Unless an aircraft happens to be based or parked at your departure airport, it has to fly there first. That empty delivery flight — a positioning flight, or ferry flight — burns the same fuel, crew duty time, and maintenance reserves as a revenue leg, with nobody aboard to pay for it. The same happens in reverse when the aircraft goes home or on to its next trip after dropping you off. Positioning is the single biggest reason two quotes for the identical trip can differ by thousands of dollars.
The arithmetic is straightforward. A light jet at $2,500–3,600 per block hour positioning one hour to reach you adds roughly $3,000 of cost before your trip begins, and the return positioning doubles it. Operators recover this either inside the price — the standard one-way shorthand of block hours × hourly rate × 1.5 exists precisely to cover positioning — or as an explicit ferry fee line item. An operator with an aircraft already sitting at your airport has almost nothing to recover; one ferrying in from 600 miles away has two hours of empty flying to amortize. Neither is quoting dishonestly — they are quoting different geography.

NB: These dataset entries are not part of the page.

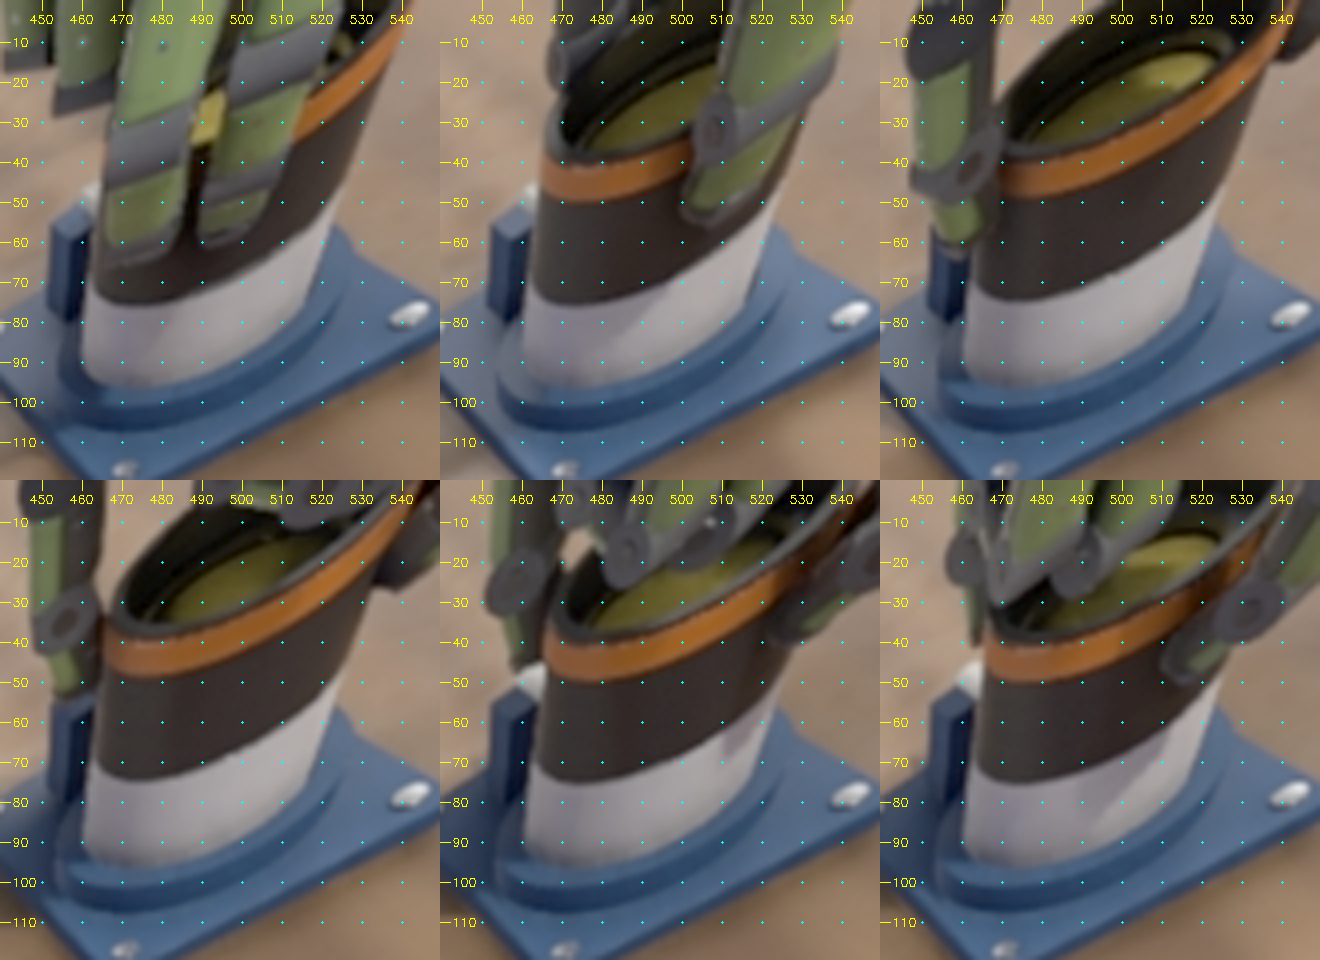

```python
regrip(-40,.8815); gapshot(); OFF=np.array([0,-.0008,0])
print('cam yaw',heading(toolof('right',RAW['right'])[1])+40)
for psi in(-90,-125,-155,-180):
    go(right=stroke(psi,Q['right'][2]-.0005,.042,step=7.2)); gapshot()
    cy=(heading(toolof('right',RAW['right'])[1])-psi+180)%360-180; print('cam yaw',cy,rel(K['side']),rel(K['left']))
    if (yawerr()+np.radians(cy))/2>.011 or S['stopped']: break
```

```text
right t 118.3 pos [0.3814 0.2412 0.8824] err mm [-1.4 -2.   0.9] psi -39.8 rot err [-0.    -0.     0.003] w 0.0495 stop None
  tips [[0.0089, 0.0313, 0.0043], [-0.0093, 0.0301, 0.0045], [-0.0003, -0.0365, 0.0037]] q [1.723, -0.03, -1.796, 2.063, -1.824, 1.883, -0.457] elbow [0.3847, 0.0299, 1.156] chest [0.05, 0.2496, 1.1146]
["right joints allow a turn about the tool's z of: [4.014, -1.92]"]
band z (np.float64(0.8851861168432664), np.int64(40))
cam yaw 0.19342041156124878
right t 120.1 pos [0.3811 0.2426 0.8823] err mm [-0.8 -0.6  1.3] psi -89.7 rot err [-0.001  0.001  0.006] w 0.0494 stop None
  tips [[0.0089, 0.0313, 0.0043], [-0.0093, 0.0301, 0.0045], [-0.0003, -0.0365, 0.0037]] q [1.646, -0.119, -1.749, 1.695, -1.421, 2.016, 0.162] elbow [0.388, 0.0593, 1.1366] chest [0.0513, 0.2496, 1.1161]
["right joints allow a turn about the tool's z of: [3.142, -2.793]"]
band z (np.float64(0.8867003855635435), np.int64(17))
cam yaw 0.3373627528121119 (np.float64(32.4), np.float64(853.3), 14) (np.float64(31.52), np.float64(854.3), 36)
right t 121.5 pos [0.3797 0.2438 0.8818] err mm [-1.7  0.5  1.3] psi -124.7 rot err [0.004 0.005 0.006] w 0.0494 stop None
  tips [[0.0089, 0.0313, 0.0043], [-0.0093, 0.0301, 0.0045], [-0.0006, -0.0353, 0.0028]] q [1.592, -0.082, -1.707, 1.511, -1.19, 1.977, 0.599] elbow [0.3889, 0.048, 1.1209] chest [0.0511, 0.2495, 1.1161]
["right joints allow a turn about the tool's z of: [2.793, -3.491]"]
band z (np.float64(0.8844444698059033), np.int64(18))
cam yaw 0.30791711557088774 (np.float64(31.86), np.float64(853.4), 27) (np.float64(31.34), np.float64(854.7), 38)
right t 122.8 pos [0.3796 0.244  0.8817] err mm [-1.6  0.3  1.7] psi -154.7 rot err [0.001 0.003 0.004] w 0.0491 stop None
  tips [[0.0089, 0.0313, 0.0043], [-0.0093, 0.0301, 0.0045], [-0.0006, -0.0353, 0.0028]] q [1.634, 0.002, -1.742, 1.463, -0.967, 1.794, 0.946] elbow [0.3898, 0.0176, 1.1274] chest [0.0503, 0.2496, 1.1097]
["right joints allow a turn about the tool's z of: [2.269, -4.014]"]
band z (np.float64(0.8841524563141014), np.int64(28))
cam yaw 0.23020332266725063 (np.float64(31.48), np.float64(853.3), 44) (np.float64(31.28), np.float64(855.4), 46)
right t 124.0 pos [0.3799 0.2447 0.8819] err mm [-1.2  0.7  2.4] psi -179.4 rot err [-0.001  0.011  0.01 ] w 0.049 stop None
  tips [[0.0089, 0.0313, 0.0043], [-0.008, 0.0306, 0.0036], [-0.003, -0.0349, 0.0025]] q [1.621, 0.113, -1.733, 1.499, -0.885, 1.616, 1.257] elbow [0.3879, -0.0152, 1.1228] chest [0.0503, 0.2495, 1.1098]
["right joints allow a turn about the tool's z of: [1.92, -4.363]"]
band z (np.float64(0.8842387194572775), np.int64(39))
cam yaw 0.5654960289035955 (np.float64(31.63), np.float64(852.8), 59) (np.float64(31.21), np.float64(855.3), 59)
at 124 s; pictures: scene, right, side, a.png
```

For the customer, this makes aircraft location the most underrated variable in charter shopping. It explains why round trips often price far better than one-ways (the aircraft waits and flies home full, so one positioning cycle covers four useful legs), why "the cheapest operator" changes trip by trip, and why the last-minute options on an unusual route can be brutal — everything nearby is committed, so whatever comes must ferry a long way. It is also the mechanism that creates empty legs: a positioning flight the operator manages to sell at a discount instead of flying empty.
This is exactly the problem the Yond app was built around: it shows live known aircraft positions at airports and prices each aircraft's cost scenarios separately — the aircraft staying with you, returning to base between legs, or repositioning for the next trip — with the ferry legs broken out per leg. Instead of guessing why one option costs $4,000 more, you can see the empty flying that explains it, then contact the operator whose aircraft is genuinely best placed.
One nuance: positioning cost is about where the aircraft will be on your date, not where it is based. A floating fleet aircraft that finished its last trip at your airport yesterday is a better match than a "locally based" jet that happens to be three states away that morning.